My first, and for now only, tattoo, inked on my arm last month on my 49th birthday. This is one of only two things I know will persist with me over time (the other is my love for my son).

This is not a beautiful word. It lacks the lusciousness of luscious, the mellifluousness of euphony, not to mention the euphony of mellifluous. It doesn't enjoy the crisp rigidity of a good fuck; nor does it skip down the tongue as dolorous does. In fact, it's a rather awkward word, lisp-like in its utterance while being conspicuously inconspicuous on the page. Few notice and not one lingers over this.

But what this lacks in sumptuous and emotive texture, it makes up for with subtle conceptual complexity — or, rather, its resistance to concept all together. For this will not be generalized and it refuses to travel. In fact, it is that which can never be generalized, insisting on itself to infinity. This is always this.

And yet it is so supremely generous. For while this is always this, this is always different. At one moment this is that and, in the next, it is something else entirely — all while remaining this.

The linguists Emile Benveniste and Roman Jakobson refer to words like this as indexicals. Charles Peirce does, too, but I came to it through Benveniste and Jakobson and feel like I owe them something, to thank them. Mind you, it's not a moral obligation. Despite no longer being an academic and hence having no need to cite my sources, I still drop names in my writing — not to prove my erudition or substantiate my claims but as a conjuring of cohorts and their concepts, a territorialization, forging a conceptual-affective space — even if only temporarily, an Andy Goldsworthy sculpture that's there then gone. Anyway, an indexical doesn't have a fixed referent such as, say, dog or love. It is a function: the act of designating within a given event.

I is another indexical. I obviously doesn't mean Daniel Coffeen; I is a function that designates a speaker or writer who is doing something. When I say I, I designates me; when you say I, it designates you. This makes for a constant slippage when reading someone else's I. In some unavoidable sense, when you read I, you become I. And so when I'm reading the I of, say, Kathy Acker, I become Kathy Acker; I repeat Kathy Acker just as Kathy Acker's own I will never have been her own. 

When I was reading Acker some 26 years ago, I was struck by her relentlessly unreliable pronouns: he would become we, she, I. The experience was exhilarating, delirious, liberating as my very identity became scrambled in the act of reading. This is the case with all writing to a greater or less degree. When we read someone else's writing, we inhabit and are in turn inhabited by the metabolism of another — or others. Reading and writing take us astray of ourselves. Of course, most books work hard to confirm themselves and their readers.
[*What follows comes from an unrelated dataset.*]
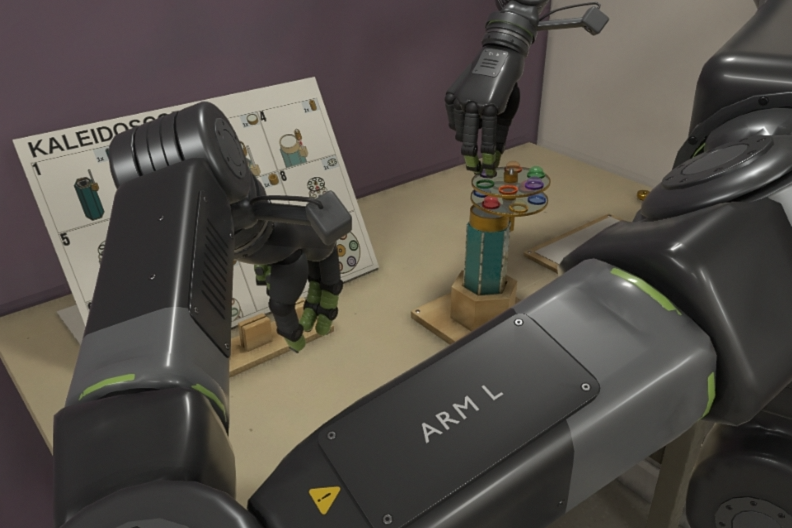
And most readers seek such confirmation, nodding their heads in agreement as they make their way. But this demands an active repressive mechanism as you have to work not to become the I of another, forgetting that when you read I, you become I.

Despite the best efforts of most teachers and dictionaries, language is a living creature that undoes all it inhabits. For there, always in its midst and letting it operate, letting it be used in everyday life, is the indexical. And there, among the indexicals, is I: a blank spot of no, and every, identity. That which anchored Descartes — that I that thinks — and which we imagine as being the home of our ego is, in fact, an opening occupied by whomever. I is not the site of identity's confirmation; on the contrary, I is where and how identities bleed, mingle, overlap, become undone only to be remade again as something different.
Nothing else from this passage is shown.